一時金で受け取った場合は、退職所得として所得税・住民税の課税対象になります。退職所得は分離課税となり、他の所得とは区別して課税されます。このとき、所得税や住民税を大きく減らす「退職所得控除」という控除が利用できます。

退職所得と退職所得控除の計算は次の通りです。

退職所得=(退職一時金-退職所得控除)×2分の1

※勤続年数が5年以下の場合、退職所得が300万円超のときは2分の1を適用できない

【図表1】退職所得控除
出所=Money&You作成

※勤続年数・加入年数の年未満の端数は切り上げ

退職所得控除が退職金よりも多い場合には、税金はかかりません。また、退職金が退職所得控除より多い場合には、退職金から退職所得控除の金額を引き、さらに2分の1をかけた金額が退職所得となります。

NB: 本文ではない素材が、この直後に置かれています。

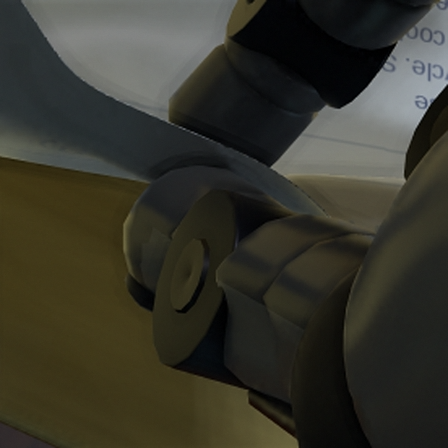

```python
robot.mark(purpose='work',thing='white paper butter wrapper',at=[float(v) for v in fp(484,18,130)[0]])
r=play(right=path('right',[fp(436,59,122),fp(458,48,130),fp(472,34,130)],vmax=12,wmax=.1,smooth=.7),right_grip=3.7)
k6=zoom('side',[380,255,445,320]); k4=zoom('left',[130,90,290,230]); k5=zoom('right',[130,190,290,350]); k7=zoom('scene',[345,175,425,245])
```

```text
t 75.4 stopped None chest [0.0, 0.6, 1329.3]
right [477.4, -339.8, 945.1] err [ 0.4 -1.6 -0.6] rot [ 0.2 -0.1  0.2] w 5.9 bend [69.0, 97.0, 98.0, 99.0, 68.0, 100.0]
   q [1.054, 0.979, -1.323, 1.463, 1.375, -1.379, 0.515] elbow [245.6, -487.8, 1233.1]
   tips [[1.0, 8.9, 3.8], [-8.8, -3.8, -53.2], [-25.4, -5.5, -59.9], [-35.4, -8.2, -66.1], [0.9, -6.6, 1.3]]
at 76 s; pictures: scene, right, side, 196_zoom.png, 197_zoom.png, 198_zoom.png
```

退職所得に所定の税率をかけ、各控除額を差し引くことで所得税を算出します。住民税は10%を乗じた金額となります。

つまり、退職所得控除によって、退職金にかかる所得税や住民税を大きく減らすことができるのです。

退職日で非課税額が変わることも

注目したいのは、退職所得控除の「勤続年数・加入年数」。退職所得控除は、退職金の場合は勤続年数、iDeCoの場合は加入年数で計算します。退職金とiDeCoを同時にもらう場合は、長い年数が採用されます。

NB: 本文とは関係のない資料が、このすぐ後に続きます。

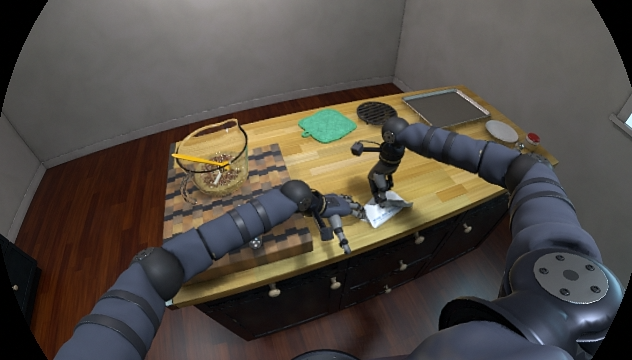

退職所得控除の金額は勤続年数・加入年数が長くなるほど多くなります。そして、20年以下か20年超かで退職所得控除の計算式が変わります。20年以下の場合は毎年40万円ずつ増加するのに対し、20年超の部分は毎年70万円ずつ増加するようになっています。

なお、勤続年数・加入年数の1年未満の端数は切り上げとなります。

ちょうど38年で退職した場合の退職所得控除は2060万円{800万円+70万円×(38年−20年)}ですが、38年と1日で退職した場合の退職所得控除は2130万円{800万円+70万円×(39年−20年)}となります。退職日が1日違うだけで非課税額が70万円変わるという情報は知っておいて損はないでしょう。

確定拠出年金に関連する書類
写真=iStock.com/Yusuke Ide
※写真はイメージです

退職金もiDeCoも、一時金でもらう場合には社会保険料の負担は増えません。

退職後、国民健康保険に加入する場合も退職所得は除外して保険料を計算しますので、負担は増えません。